18" .308 AR: precision tool or compromise that satisfies nothing?
An 18-inch .308 AR-10 sits in an uncomfortable middle ground. It's too short to deliver the velocity that makes .308 Winchester interesting at distance, and it's too heavy and slow to compete with purpose-built precision platforms in the same envelope.
Let's be direct about what happens downrange. A 175gr match round out of an 18-inch barrel loses roughly 150–200 fps compared to a 24-inch tube. That velocity deficit matters. Your zero shift extends. Your wind hold gets messier. If you're shooting past 600 yards with any regularity, you're fighting ballistics that a bolt gun solved forty years ago.

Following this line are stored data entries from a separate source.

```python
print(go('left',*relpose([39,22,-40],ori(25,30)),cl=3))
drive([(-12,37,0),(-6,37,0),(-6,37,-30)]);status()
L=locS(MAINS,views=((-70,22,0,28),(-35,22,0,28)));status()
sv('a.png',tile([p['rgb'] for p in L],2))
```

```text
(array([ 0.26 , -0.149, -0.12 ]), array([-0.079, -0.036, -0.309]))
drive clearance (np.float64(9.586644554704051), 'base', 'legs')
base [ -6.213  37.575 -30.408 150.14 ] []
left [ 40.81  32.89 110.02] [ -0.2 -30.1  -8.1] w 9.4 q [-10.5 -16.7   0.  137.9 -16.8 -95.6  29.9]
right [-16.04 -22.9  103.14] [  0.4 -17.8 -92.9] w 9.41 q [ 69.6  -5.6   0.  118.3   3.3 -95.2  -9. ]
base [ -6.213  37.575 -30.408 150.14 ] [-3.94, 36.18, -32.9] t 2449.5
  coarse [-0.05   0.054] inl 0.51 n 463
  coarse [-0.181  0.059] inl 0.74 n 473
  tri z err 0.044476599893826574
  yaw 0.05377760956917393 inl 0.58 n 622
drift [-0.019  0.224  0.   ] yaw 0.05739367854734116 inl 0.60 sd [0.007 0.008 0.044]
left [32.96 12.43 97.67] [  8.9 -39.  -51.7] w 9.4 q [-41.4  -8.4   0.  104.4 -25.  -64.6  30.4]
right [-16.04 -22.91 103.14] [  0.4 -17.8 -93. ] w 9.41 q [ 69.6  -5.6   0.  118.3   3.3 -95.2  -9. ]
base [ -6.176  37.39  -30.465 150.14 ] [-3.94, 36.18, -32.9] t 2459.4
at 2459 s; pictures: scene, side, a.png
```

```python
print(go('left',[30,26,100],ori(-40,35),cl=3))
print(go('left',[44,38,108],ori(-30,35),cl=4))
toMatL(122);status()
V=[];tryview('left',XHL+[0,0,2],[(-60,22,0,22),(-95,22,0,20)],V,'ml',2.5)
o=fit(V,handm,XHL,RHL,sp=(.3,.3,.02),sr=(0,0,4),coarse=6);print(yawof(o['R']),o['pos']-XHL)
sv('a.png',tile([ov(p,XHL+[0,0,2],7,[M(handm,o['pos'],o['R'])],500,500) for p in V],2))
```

The AR-10 platform has real merits: modularity, ergonomics, speed of follow-up shots if the situation demands it. But those advantages don't apply to precision rifle work. PRS shooters don't value fast action resets. They value first-round hits. An 18-inch AR-10 doesn't get you there more reliably than a 24-inch bolt gun, and it gets you there slower than a 26-inch setup in the same caliber.
The one honest case for the short AR is duty work or hunting where you need mobility *and* reach—maybe to 400 yards in thick country. That's a legitimate job. But that's not a precision rifle. That's a hunting carbine wearing precision hardware it doesn't fully exploit.
If you're building this because you want a precision tool, ask yourself: what's the actual standard? Sub-MOA at 300? That's achievable. Sub-MOA at 600? You're fighting your cartridge choice and barrel length both. At that point, stop building the short gun and spend the money on a 24-inch Creedmoor or a 26-inch PRC with a bolt action. You'll have a real answer instead of a compromise.
What distance are you actually shooting?